And in that same country, there were certain shepherds, keeping watch over their flock by night. And, lo, the angel of the Lord came upon them, and the glory of the Lord shone round about them: and they were sore afraid.  And the angel said unto them, Fear not: for, behold, I bring you good tidings of great joy, which shall be to all people.

For unto you is born this day in the city of David a Saviour, which is Christ the Lord.

And this shall be a sign unto you; Ye shall find the babe wrapped in swaddling clothes, lying in a manger.

And suddenly there was with the angel a multitude of the heavenly host praising God, and saying,

Glory to God in the highest, and on earth peace, good will toward men.
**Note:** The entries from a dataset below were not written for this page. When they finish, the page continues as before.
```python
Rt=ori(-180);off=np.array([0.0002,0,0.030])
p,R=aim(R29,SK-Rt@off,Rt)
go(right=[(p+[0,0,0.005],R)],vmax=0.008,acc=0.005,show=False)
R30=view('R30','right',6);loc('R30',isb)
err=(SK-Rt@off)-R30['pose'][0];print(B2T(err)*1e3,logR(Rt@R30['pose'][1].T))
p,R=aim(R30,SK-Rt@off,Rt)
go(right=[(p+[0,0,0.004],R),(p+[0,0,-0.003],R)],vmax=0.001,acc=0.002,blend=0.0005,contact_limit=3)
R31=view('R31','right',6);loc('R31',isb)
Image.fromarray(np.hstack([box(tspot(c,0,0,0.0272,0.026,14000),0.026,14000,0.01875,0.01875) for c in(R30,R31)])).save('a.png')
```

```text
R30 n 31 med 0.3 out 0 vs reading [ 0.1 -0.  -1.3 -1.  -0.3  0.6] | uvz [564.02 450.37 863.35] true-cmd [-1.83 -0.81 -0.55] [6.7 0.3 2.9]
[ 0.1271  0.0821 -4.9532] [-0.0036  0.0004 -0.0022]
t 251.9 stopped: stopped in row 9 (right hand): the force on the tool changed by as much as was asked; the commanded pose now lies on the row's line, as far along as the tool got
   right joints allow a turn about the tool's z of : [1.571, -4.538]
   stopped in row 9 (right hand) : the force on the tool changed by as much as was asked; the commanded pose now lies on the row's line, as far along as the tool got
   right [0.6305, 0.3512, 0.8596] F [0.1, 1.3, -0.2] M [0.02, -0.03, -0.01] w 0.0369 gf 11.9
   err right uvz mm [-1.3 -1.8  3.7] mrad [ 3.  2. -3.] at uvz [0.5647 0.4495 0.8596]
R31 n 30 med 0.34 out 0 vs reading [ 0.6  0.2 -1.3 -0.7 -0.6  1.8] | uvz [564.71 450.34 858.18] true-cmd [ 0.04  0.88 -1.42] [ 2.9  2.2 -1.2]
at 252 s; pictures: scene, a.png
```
God’s brilliant love for us in Christ does not flicker or fade. God’s radiant redemption cannot be overshadowed. Christ’s peace and mercy is no rolling blackout whose light comes and goes. No. Jesus Christ is the Light of the world, the Light no darkness can overcome. In his birth for us, his life for us, his death and resurrection for us, we have received God’s true, enduring, endless, and eternal Light.
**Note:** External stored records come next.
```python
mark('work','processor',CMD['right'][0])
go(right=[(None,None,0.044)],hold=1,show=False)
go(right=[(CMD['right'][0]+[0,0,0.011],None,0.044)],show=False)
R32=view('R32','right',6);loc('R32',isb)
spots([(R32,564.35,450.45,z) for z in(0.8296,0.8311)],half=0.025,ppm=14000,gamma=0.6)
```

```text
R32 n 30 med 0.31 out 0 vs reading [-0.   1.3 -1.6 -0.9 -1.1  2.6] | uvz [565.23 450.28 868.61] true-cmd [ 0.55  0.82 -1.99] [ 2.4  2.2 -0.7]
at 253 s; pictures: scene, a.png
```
The people who walked in darkness have seen a great light. those who dwelt in a land of deep darkness, on them has light shined.


For the light of Jesus’ birth reaches all the way from Bethlehem to the cross where Jesus the Light of the world will hang in darkness, to be swallowed up by death. He is born to let the shadow of death overwhelm him and to fill you with his life and light. And his love shines forth all the way from the cross to you. Today. Tonight. Tomorrow. Till he comes again. Jesus’ Word is a lamp to our feet and a light to our path, the true Light that leads us in this darkened world to his table and his supper. 



Christ is born and the True Light of the World has dawned. Christ is born and we are rescued from the night of sin. Christ is born and the ancient darkness is forever banished. Christ is born and the shadow of death is overwhelmed by redeeming Light. Christ is born and Jesus’ manger and cross are the great lampstand where he shines his light and life for you. Christ is born and his light and life are yours.



O God, you make this most holy night to shine with the brightness of the true Light. Grant that as we have known the mysteries of that Light on earth we may also come to the fullness of his joys in heaven.



A blessed Christmas to each of you…



In the Name of the Father and of the + Son and of the Holy Spirit. Amen.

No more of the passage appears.